Albania casa mia, al Teatro Elicantropo di Napoli

NAPOLI – Un teatro differente, un tema spinoso trattato con sensibilità e anche ironia. E’ Albania casa mia, il monologo scritto e interpretato da Aleksandros Memetaj, per la regia di Giampiero Rappa, in scena, da giovedì 30 marzo 2017 alle ore 21.00 (repliche fino a domenica 2 aprile), al Teatro Elicantropo di Napoli.
Presentato da Argot Produzioni, il monologo accompagna gli spettatori in una storia fatta di parole, immagini e sudore, attraverso le vicende di due personaggi inizialmente distinti, Alexander e Aleksandros, albanesi, che, nonostante la differenza di età e di esperienze, vivono sulla propria pelle le stesse viscerali e contrastanti emozioni.

Siamo al 25 febbraio 1991, nell’Albania di quegli anni, uno Stato in cui il regime comunista è collassato e il malcontento del popolo si esprime con manifestazioni, distruzione dei simboli dittatoriali ed esodi di massa, per primo quello di Brindisi.
Proprio a Brindisi, sbarca il trentenne Alexander Toto, scappato da Valona a bordo del peschereccio Miredita (“Buongiorno” in albanese), cui si accompagna un bambino di soli 6 mesi, Aleksandros Memetaj, appunto.

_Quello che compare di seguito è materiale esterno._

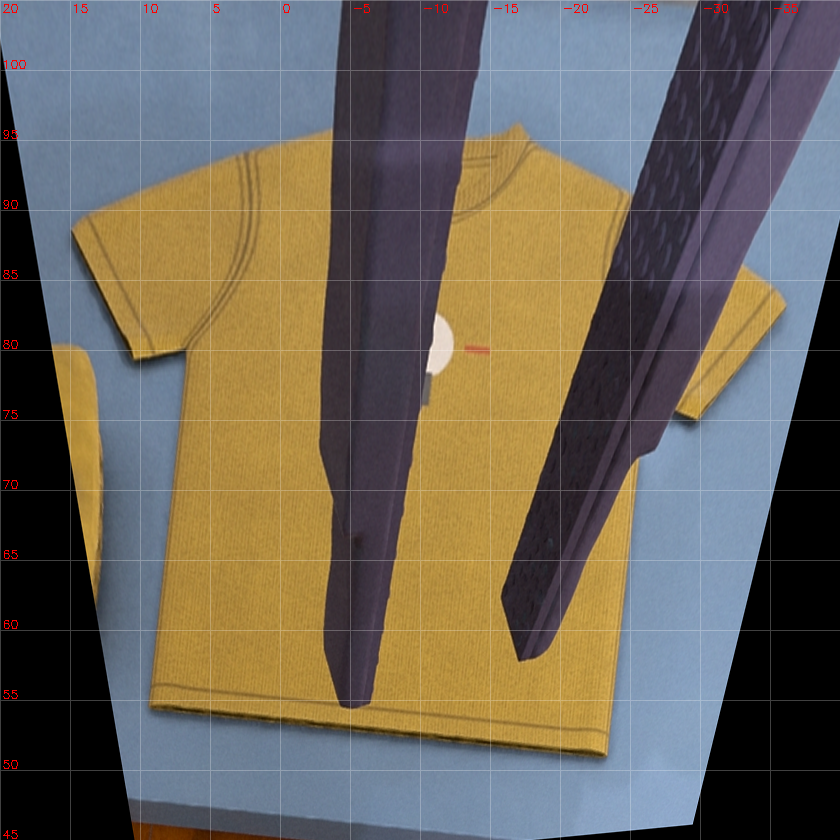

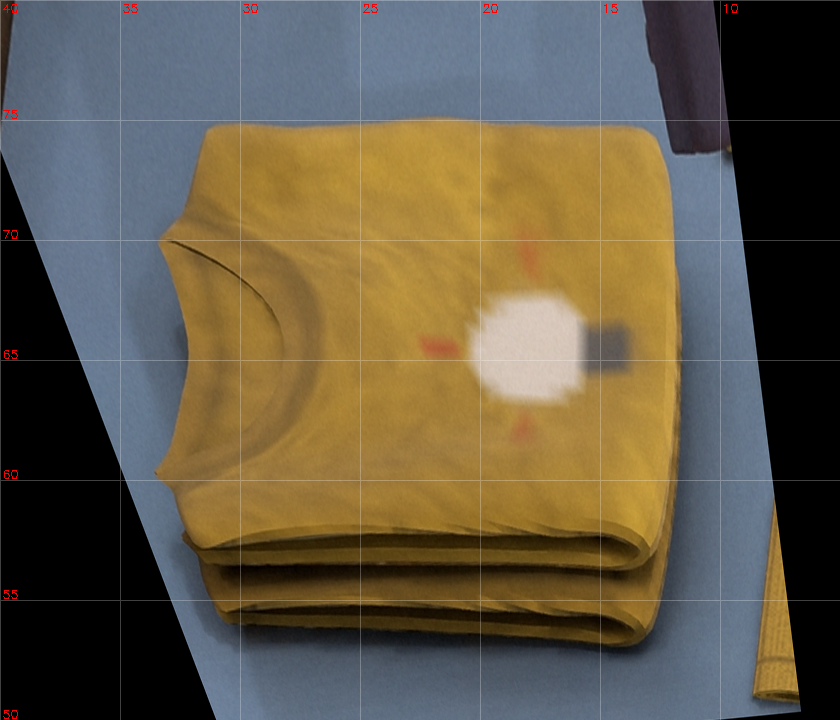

Aleksandros racconta le sue esperienze italiane, da cittadino italiano tra gli italiani, da bambino tra i bambini, ma sempre da diverso tra gli uguali. Episodi di razzismo e bullismo, infatti, accompagnano interamente la sua crescita e il suo ambientarsi a Fiesso D’Artico, un piccolo paese di settemila anime tra Padova e Venezia.

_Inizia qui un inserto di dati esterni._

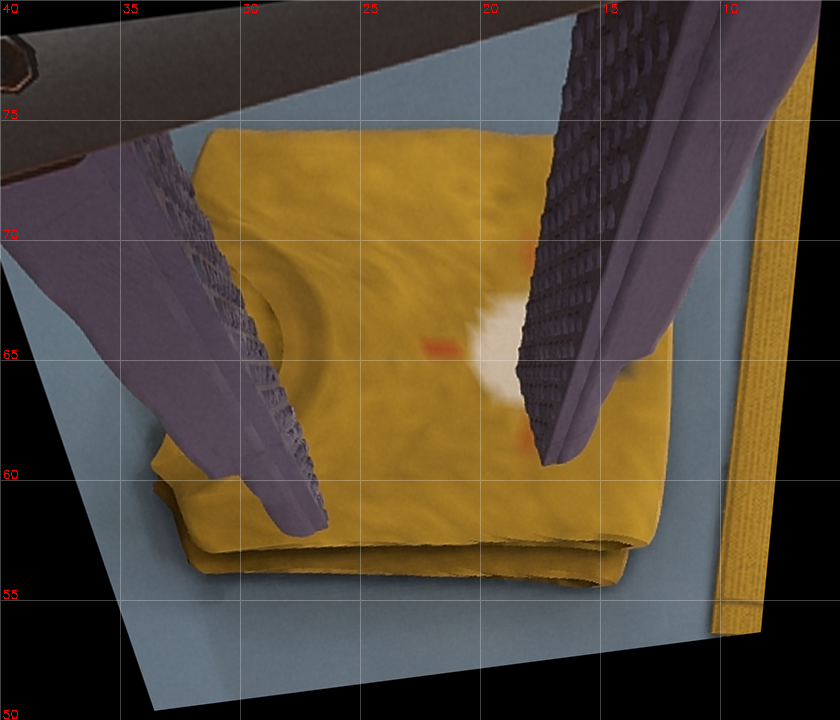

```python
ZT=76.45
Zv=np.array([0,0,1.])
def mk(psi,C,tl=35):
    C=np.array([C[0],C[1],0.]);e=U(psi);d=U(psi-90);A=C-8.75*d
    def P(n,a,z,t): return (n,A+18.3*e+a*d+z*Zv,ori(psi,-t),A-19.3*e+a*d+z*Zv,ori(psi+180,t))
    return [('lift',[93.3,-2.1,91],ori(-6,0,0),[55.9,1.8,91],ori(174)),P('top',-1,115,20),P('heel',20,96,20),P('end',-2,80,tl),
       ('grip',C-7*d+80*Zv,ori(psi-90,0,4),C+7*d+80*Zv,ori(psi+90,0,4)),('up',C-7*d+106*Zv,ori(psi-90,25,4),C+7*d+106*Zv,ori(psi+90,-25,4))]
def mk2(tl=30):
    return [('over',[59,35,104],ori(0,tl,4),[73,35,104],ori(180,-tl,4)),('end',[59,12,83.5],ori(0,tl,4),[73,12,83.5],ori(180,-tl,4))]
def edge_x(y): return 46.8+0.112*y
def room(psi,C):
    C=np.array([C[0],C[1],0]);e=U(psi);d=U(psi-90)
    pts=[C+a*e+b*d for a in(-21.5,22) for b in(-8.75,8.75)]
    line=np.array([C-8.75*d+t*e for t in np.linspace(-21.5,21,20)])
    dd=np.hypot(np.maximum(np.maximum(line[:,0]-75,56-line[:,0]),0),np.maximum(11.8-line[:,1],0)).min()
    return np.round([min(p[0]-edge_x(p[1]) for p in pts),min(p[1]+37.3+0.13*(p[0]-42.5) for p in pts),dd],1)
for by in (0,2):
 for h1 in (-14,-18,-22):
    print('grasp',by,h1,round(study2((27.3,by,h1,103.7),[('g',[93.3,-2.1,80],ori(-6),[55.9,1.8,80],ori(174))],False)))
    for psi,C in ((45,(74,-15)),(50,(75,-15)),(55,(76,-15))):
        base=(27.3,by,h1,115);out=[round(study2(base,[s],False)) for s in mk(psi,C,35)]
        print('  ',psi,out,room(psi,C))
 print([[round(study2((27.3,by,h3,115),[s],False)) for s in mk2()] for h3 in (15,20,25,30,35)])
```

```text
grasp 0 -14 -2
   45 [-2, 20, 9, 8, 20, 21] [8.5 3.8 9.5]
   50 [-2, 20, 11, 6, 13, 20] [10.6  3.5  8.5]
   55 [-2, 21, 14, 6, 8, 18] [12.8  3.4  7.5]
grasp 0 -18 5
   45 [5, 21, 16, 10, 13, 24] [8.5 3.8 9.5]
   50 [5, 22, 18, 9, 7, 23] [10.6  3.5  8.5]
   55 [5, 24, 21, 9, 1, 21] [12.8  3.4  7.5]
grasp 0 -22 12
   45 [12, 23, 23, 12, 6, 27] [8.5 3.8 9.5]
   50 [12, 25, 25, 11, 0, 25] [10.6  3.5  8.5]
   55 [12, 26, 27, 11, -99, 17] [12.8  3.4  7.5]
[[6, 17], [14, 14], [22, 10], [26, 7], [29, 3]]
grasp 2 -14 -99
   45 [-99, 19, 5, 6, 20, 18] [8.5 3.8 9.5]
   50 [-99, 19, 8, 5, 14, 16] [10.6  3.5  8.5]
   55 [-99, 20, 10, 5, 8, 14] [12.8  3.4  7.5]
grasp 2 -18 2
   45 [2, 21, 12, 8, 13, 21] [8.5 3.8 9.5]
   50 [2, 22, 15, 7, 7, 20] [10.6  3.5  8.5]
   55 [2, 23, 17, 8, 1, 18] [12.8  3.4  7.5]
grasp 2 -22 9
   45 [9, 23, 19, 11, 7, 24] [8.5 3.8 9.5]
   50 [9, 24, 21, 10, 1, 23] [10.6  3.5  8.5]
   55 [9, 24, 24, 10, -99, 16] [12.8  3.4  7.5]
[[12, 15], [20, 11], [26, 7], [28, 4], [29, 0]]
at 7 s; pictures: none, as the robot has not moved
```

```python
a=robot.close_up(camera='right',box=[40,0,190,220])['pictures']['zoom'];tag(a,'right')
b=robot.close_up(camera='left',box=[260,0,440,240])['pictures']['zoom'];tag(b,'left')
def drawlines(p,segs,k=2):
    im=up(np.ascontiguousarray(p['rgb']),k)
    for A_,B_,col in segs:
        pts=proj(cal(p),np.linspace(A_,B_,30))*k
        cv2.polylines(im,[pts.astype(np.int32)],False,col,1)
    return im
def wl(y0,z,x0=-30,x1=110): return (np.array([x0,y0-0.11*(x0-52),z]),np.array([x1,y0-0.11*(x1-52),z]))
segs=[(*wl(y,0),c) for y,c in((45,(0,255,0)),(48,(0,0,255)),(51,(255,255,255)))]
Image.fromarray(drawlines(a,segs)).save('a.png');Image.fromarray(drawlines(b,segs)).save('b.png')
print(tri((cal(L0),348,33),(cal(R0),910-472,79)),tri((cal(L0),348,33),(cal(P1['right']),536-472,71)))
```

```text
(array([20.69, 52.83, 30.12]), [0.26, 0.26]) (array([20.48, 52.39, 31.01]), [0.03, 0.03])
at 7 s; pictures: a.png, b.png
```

“Albania casa mia – scrive il regista Giampiero Rappa – è un testo di un giovane attore e autore di ventiquattro anni. Ho conosciuto Aleksandros in un laboratorio teatrale, e, dopo aver ascoltato la sua storia, gli ho proposto di farne un monologo: la difficoltà nel cercare la propria identità e il rapporto fortissimo tra padre e figlio rendono, infatti, la vicenda universale”.
Gli sforzi economici per la partenza, le difficoltà e la paura nel viaggio, le umiliazioni e la stanchezza all’arrivo sono i fondamenti della storia di questo padre, una delle tante vittime del contesto politico nello stato albanese, che, dopo quarantacinque anni di limitazioni e controlli, ha riaperto i confini e riconcesso ai propri cittadini il diritto di viaggiare fuori dalla nazione.

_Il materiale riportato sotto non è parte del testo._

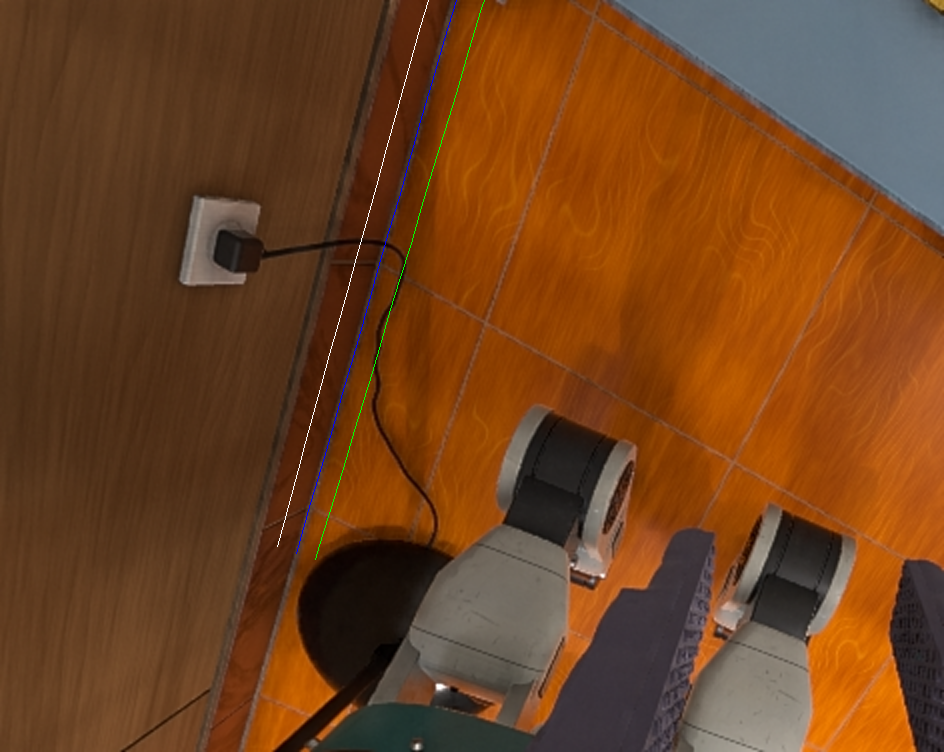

Entrambi i protagonisti della storia amano la propria terra, come figli prediletti, ma entrambi la odiano come mariti traditi. Entrambi ripongono le loro speranze nella nuova patria, come innamorati novelli, ma entrambi ne sono feriti, come chi resta senza amici. La lontananza diventa il sentimento più forte, che caratterizza fortemente le parole di questo monologo, divertente e commovente al tempo stesso.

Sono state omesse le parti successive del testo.